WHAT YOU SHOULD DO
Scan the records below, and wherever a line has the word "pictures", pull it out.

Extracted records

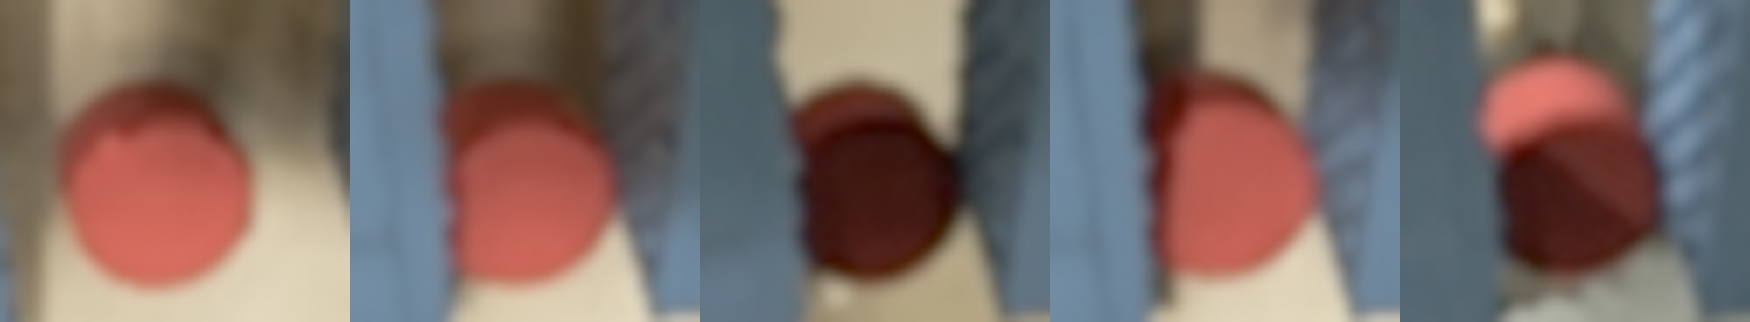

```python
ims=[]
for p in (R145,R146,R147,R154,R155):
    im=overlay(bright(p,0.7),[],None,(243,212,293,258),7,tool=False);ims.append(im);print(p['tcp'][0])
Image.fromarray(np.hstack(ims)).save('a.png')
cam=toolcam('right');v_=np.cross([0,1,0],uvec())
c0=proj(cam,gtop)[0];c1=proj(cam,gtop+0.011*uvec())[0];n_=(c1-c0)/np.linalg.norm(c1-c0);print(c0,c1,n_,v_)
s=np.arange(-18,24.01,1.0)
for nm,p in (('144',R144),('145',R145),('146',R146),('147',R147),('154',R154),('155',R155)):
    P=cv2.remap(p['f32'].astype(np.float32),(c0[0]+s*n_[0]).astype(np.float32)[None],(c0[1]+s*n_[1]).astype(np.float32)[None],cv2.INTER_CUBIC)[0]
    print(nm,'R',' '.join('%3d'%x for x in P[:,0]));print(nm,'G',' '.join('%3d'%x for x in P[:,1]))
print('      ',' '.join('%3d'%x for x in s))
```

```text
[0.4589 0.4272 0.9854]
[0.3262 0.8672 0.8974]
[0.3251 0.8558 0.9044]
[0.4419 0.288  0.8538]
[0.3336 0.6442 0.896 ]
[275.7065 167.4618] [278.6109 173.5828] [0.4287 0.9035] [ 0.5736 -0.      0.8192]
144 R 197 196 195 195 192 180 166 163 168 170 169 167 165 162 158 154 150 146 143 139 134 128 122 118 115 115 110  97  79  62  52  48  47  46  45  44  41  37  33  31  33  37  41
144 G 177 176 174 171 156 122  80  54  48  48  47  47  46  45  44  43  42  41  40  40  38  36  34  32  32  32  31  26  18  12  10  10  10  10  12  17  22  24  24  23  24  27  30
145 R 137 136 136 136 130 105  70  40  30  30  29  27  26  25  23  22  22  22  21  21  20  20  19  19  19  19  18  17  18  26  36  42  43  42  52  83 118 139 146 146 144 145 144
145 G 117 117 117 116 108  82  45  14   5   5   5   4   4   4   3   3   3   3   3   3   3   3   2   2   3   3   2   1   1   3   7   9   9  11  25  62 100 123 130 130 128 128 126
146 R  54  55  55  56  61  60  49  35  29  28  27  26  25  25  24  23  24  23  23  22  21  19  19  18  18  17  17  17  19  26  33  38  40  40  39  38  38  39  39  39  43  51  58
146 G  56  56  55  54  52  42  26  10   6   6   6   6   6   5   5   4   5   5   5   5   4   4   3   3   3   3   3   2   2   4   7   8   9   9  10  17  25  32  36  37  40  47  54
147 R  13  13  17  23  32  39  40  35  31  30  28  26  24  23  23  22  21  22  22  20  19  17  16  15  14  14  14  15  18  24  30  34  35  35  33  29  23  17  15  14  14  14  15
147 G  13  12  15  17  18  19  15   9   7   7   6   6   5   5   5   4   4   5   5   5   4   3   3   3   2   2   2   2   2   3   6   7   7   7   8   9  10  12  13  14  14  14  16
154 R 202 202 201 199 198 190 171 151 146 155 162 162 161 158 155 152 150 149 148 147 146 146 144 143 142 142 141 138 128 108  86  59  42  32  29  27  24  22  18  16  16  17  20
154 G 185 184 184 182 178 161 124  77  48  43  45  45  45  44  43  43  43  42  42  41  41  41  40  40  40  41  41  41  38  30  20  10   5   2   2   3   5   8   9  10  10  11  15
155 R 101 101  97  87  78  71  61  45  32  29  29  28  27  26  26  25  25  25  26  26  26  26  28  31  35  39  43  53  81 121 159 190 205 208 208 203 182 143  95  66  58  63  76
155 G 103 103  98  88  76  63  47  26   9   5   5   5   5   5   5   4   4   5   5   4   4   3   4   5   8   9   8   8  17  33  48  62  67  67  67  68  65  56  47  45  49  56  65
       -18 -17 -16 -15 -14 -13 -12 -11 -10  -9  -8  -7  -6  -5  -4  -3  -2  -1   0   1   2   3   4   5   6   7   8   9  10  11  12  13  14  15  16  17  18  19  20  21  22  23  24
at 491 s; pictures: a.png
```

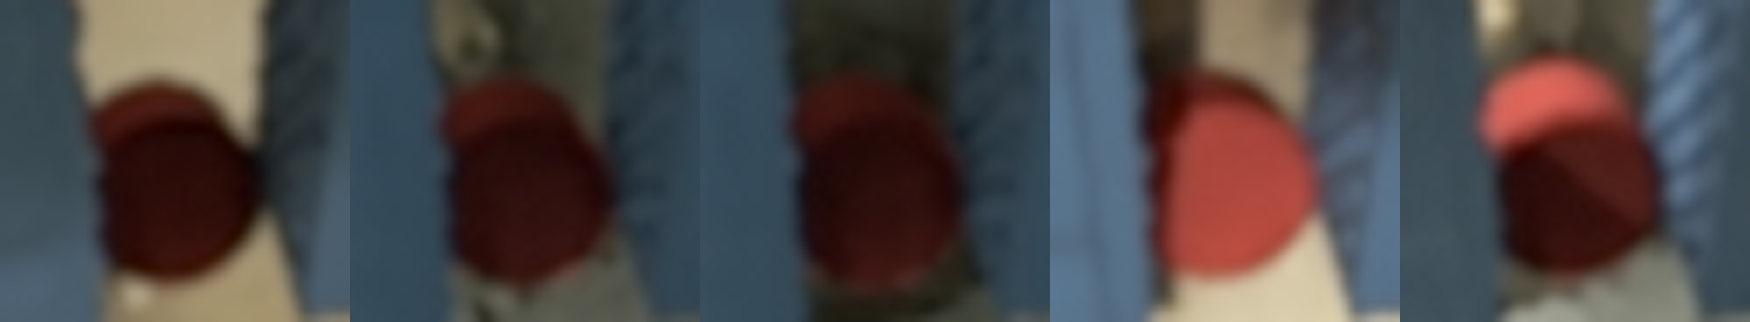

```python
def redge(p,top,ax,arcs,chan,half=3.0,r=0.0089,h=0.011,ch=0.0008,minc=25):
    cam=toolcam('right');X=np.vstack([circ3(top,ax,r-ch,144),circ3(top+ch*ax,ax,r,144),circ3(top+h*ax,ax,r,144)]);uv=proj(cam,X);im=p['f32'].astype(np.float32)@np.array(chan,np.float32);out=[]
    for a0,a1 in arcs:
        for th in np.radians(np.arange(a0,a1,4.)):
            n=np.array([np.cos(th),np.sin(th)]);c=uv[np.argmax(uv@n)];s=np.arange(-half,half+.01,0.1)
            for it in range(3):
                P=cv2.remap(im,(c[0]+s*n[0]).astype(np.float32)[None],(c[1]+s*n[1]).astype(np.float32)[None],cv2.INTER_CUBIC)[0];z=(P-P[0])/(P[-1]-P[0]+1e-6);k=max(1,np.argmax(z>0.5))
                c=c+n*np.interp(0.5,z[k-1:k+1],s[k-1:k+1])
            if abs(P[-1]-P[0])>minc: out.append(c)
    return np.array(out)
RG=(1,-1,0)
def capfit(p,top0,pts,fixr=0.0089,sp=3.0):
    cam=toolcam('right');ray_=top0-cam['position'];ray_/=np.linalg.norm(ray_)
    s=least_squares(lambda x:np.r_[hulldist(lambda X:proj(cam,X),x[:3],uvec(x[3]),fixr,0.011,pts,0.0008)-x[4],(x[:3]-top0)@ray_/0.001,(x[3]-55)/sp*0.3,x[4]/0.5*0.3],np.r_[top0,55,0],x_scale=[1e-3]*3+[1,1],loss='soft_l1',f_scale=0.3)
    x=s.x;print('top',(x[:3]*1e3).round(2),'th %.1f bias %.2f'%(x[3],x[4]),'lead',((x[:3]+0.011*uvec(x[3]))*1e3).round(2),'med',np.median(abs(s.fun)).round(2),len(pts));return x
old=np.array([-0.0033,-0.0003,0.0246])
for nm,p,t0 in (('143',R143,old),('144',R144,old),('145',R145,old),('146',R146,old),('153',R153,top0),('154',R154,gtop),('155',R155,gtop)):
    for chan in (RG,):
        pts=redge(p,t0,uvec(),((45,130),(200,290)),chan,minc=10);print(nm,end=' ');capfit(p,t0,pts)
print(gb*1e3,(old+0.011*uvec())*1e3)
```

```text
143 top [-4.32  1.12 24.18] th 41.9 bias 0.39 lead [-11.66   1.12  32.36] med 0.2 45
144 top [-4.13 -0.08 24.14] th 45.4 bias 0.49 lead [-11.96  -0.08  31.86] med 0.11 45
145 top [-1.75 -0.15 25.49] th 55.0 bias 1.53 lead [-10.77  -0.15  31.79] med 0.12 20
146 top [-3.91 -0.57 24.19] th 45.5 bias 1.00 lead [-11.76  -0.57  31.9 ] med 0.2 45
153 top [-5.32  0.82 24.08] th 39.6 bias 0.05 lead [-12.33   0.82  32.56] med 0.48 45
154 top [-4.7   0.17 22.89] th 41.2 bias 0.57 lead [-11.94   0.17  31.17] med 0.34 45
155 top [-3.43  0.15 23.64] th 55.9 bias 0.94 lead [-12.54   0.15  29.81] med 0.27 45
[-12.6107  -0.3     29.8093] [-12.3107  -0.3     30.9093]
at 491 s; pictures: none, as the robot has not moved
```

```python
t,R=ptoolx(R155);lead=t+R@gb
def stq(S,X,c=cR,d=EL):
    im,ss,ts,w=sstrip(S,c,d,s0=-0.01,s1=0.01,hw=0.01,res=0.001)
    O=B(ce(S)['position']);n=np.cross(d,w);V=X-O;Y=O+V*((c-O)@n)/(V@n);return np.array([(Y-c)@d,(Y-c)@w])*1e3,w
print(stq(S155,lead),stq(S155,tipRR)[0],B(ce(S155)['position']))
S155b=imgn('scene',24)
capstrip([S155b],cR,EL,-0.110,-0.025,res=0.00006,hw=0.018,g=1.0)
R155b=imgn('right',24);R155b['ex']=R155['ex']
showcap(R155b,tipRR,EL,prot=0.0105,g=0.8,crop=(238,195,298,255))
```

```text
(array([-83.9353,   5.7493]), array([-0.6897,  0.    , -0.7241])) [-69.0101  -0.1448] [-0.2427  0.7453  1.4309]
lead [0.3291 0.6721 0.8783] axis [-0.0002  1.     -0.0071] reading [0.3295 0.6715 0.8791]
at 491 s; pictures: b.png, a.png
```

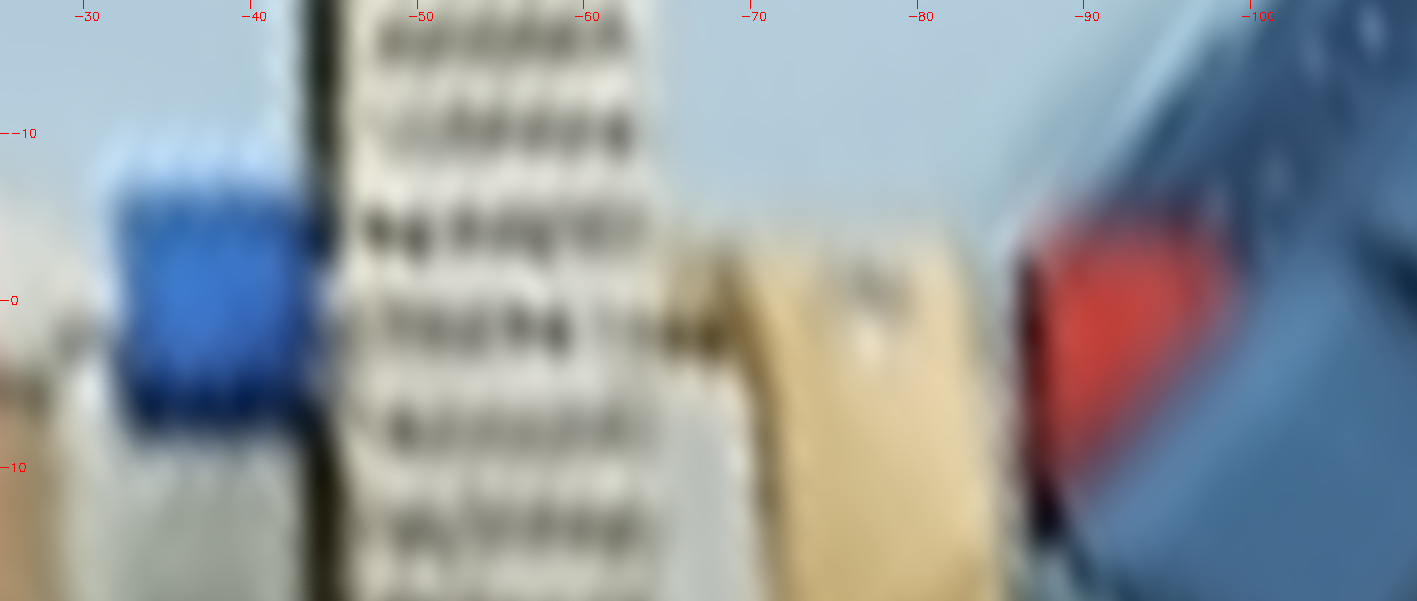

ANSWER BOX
at 491 s; pictures: a.png
at 491 s; pictures: none, as the robot has not moved
at 491 s; pictures: b.png, a.png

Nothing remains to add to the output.